Before moving on, let’s compare the above with the subsetted Seurat object.

# Next, we normalize the data
subset_sSeurat2 <- NormalizeData(subset_sSeurat2)

# Explore the most variable features, let's use the default version first.
subset_sSeurat2 <- FindVariableFeatures(subset_sSeurat2)
# subset_sSeurat2 <- FindVariableFeatures(subset_sSeurat2, selection.method = "vst", nfeatures = 2000)

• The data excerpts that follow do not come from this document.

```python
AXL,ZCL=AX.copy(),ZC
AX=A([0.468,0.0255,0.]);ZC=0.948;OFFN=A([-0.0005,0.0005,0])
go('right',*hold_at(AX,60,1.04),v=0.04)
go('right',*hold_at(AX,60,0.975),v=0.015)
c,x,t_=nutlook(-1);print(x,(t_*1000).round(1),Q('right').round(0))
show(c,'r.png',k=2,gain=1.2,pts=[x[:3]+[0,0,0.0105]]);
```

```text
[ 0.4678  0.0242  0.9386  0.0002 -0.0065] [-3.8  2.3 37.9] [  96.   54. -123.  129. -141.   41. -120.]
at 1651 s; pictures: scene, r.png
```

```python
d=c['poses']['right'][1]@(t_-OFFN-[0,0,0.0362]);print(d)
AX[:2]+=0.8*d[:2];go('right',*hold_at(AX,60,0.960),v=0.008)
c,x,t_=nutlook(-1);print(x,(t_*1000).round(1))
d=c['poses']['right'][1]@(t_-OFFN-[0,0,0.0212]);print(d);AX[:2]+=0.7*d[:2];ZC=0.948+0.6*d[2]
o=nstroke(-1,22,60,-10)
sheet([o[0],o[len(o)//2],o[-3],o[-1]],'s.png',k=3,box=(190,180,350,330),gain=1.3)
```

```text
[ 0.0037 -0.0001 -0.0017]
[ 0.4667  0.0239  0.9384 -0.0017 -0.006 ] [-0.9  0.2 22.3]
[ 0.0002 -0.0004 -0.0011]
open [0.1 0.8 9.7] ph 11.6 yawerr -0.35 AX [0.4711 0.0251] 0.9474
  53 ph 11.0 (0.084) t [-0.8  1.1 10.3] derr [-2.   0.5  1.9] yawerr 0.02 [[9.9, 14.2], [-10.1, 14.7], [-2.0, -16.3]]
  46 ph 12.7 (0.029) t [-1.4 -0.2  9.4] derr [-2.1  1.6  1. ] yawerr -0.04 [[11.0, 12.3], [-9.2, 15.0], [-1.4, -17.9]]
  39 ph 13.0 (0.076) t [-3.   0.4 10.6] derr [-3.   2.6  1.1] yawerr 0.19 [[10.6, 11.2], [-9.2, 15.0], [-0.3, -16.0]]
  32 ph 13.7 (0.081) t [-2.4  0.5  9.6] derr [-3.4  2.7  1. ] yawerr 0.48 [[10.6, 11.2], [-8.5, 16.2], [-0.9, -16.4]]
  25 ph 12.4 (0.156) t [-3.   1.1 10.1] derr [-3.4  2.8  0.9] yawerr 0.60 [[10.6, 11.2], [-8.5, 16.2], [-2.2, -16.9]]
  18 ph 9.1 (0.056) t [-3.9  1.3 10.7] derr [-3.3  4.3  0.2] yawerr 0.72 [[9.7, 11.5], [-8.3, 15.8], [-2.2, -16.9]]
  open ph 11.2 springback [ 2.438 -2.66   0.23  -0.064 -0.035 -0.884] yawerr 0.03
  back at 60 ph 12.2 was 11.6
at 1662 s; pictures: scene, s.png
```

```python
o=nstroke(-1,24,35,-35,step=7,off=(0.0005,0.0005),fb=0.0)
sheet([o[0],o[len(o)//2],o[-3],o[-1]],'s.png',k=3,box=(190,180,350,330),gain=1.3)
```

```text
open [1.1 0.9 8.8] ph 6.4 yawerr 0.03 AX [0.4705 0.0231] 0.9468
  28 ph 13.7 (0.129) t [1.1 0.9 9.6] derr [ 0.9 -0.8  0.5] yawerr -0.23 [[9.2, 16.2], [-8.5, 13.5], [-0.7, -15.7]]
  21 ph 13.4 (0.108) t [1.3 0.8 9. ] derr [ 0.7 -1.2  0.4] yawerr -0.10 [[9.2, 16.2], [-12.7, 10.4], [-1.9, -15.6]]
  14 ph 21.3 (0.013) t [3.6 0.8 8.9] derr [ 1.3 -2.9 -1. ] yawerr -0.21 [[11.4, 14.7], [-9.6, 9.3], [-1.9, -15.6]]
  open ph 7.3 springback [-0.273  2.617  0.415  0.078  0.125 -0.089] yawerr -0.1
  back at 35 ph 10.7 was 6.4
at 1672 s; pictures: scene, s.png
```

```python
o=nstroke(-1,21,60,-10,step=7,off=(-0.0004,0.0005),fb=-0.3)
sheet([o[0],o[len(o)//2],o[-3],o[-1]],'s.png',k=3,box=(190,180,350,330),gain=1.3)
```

# Identify the 10 most highly variable genes
top10_subset <- head(VariableFeatures(subset_sSeurat2), 10) 
top10_subset

# plot variable features with and without labels
plot2_subset <- VariableFeaturePlot(subset_sSeurat2)
plot2_subset <- LabelPoints(plot = plot2, points = top10, repel = TRUE)
plot2_subset

# Convert normalized gene expression to Z-score
all.genes_subset <- rownames(subset_sSeurat2)
subset_sSeurat2 <- ScaleData(subset_sSeurat2, features = all.genes)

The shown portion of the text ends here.